Instabilidade ao caminhar

O paciente sente que o joelho “sai do lugar” durante movimentos simples.

Dificuldade para praticar esportes

Atividades com corrida, salto ou mudança de direção tornam-se inseguras.

Dor persistente

Mesmo após fisioterapia e repouso, o desconforto continua.

Episódios recorrentes de falseio

A articulação falha repetidamente, aumentando o risco de novas lesões.

Como funciona a cirurgia do Ligamento Cruzado Anterior?

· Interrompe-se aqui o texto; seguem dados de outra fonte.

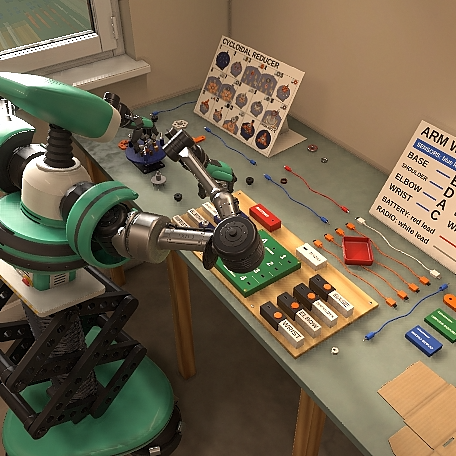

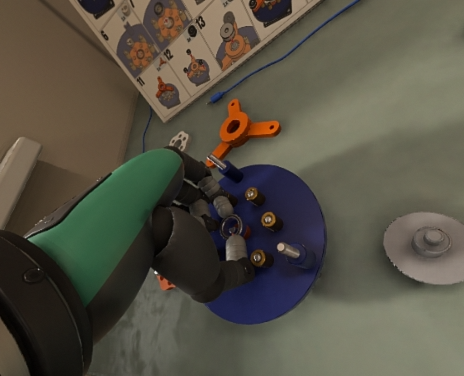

A cirurgia do LCA é chamada de reconstrução ligamentar. O procedimento geralmente ocorre por artroscopia, uma técnica minimamente invasiva. Durante a cirurgia, o médico substitui o ligamento lesionado por um enxerto, que pode ser retirado do próprio paciente ou de banco de tecidos.

A recuperação envolve fisioterapia especializada e acompanhamento médico contínuo.

Quanto tempo leva a recuperação?

A recuperação pode variar conforme o perfil do paciente, adesão à fisioterapia e nível de atividade física. De forma geral:

  • Caminhada leve: algumas semanas;
  • Retorno gradual às atividades físicas: entre 4 e 6 meses;
  • Retorno esportivo completo: cerca de 6 a 9 meses.

O processo de reabilitação é essencial para recuperar força muscular, mobilidade e estabilidade do joelho.

É possível evitar a cirurgia?

Em alguns casos, sim. Pessoas que não praticam atividades físicas intensas e que não apresentam episódios frequentes de instabilidade no joelho podem ter boa evolução com tratamento sem cirurgia. Ainda assim, é fundamental procurar um médico especialista para avaliar o caso e indicar o acompanhamento mais adequado.

Portanto, o tratamento conservador pode incluir:

  • Fisioterapia;
  • Fortalecimento muscular;
  • Controle da dor;
  • Adapação das atividades físicas.

No entanto, cada caso deve ser avaliado individualmente por um especialista.

Quando procurar ajuda médica?

É importante procurar avaliação médica após qualquer trauma no joelho que provoque:

  • Inchaço importante;
  • Estalo durante o movimento;
  • Dor intensa;
  • Dificuldade para apoiar o pé;
  • Sensação de instabilidade.

O diagnóstico precoce ajuda a definir o tratamento mais adequado e reduz o risco de complicações futuras.

Estudos clínicos e novas possibilidades para lesões ortopédicas

A pesquisa clínica tem contribuído para o desenvolvimento de novas abordagens para lesões ortopédicas, incluindo tratamentos cirúrgicos, técnicas minimamente invasivas e estratégias de recuperação funcional.

Os estudos clínicos seguem protocolos rigorosos de segurança e ética, aprovados por órgãos regulatórios e comitês de ética, buscando ampliar as possibilidades terapêuticas para pacientes.